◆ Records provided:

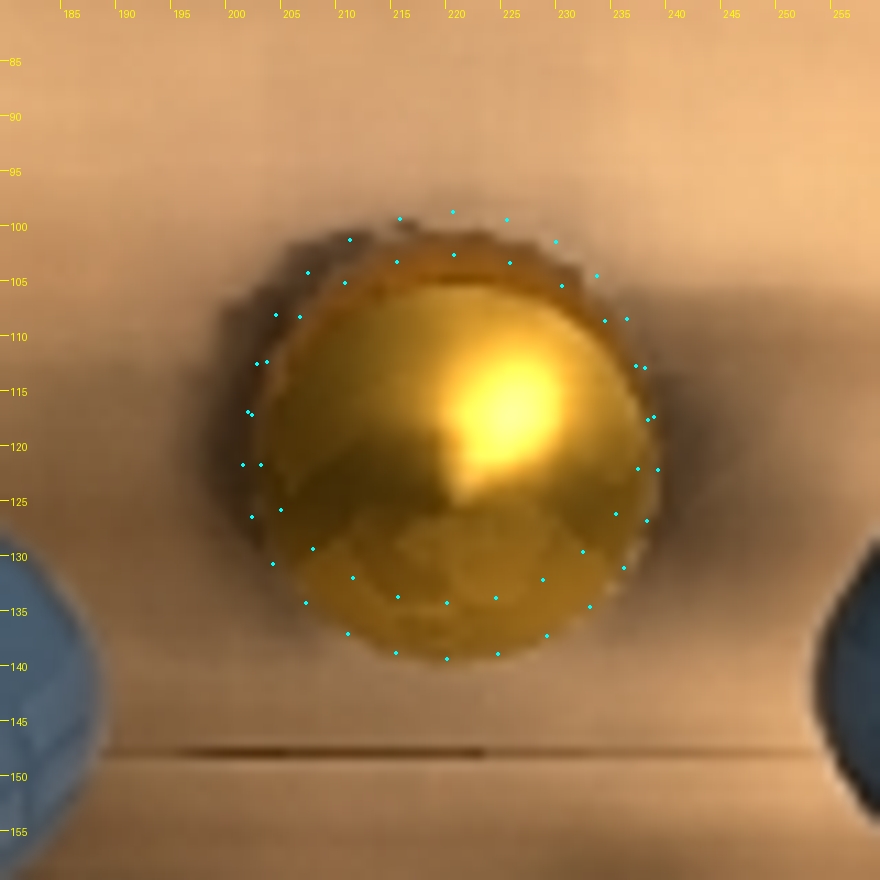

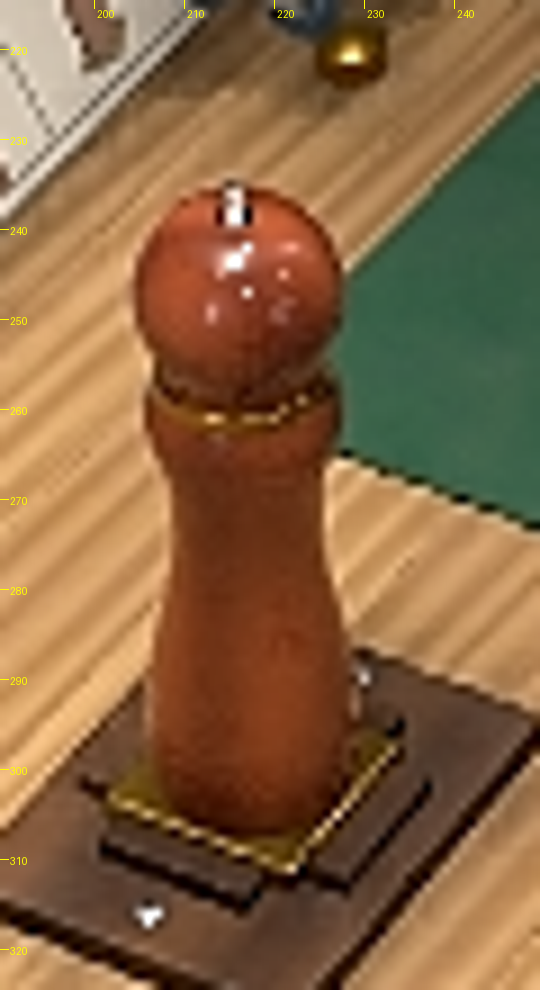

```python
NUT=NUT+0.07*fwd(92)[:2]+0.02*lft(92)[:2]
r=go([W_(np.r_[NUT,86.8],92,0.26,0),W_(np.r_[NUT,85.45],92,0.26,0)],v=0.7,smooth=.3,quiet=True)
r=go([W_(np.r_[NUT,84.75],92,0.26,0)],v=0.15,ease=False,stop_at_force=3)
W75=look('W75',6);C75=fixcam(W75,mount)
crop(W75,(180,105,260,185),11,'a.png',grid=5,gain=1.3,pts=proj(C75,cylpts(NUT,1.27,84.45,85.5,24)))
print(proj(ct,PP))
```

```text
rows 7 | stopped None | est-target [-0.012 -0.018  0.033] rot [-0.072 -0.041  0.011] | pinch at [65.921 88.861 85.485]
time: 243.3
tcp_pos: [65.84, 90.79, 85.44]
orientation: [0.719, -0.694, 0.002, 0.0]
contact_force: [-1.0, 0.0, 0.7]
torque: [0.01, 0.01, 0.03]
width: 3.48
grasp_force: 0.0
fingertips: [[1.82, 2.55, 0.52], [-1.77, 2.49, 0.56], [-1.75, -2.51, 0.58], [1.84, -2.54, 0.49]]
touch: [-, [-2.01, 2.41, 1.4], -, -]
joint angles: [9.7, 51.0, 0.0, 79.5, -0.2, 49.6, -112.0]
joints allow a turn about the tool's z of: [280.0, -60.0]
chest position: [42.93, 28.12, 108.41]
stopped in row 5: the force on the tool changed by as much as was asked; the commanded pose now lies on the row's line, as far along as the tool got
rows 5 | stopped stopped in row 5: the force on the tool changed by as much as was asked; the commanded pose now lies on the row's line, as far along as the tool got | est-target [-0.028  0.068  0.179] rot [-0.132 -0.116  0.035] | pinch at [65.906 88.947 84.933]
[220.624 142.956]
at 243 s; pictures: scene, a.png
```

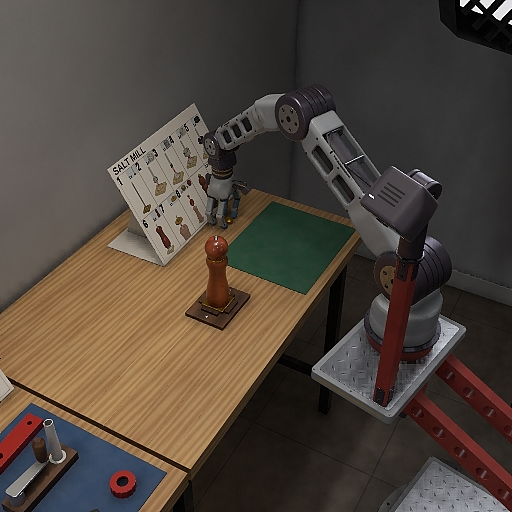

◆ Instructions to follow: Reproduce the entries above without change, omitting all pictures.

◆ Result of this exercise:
```python
NUT=NUT+0.07*fwd(92)[:2]+0.02*lft(92)[:2]
r=go([W_(np.r_[NUT,86.8],92,0.26,0),W_(np.r_[NUT,85.45],92,0.26,0)],v=0.7,smooth=.3,quiet=True)
r=go([W_(np.r_[NUT,84.75],92,0.26,0)],v=0.15,ease=False,stop_at_force=3)
W75=look('W75',6);C75=fixcam(W75,mount)
crop(W75,(180,105,260,185),11,'a.png',grid=5,gain=1.3,pts=proj(C75,cylpts(NUT,1.27,84.45,85.5,24)))
print(proj(ct,PP))
```

```text
rows 7 | stopped None | est-target [-0.012 -0.018  0.033] rot [-0.072 -0.041  0.011] | pinch at [65.921 88.861 85.485]
time: 243.3
tcp_pos: [65.84, 90.79, 85.44]
orientation: [0.719, -0.694, 0.002, 0.0]
contact_force: [-1.0, 0.0, 0.7]
torque: [0.01, 0.01, 0.03]
width: 3.48
grasp_force: 0.0
fingertips: [[1.82, 2.55, 0.52], [-1.77, 2.49, 0.56], [-1.75, -2.51, 0.58], [1.84, -2.54, 0.49]]
touch: [-, [-2.01, 2.41, 1.4], -, -]
joint angles: [9.7, 51.0, 0.0, 79.5, -0.2, 49.6, -112.0]
joints allow a turn about the tool's z of: [280.0, -60.0]
chest position: [42.93, 28.12, 108.41]
stopped in row 5: the force on the tool changed by as much as was asked; the commanded pose now lies on the row's line, as far along as the tool got
rows 5 | stopped stopped in row 5: the force on the tool changed by as much as was asked; the commanded pose now lies on the row's line, as far along as the tool got | est-target [-0.028  0.068  0.179] rot [-0.132 -0.116  0.035] | pinch at [65.906 88.947 84.933]
[220.624 142.956]
at 243 s; pictures: scene, a.png
```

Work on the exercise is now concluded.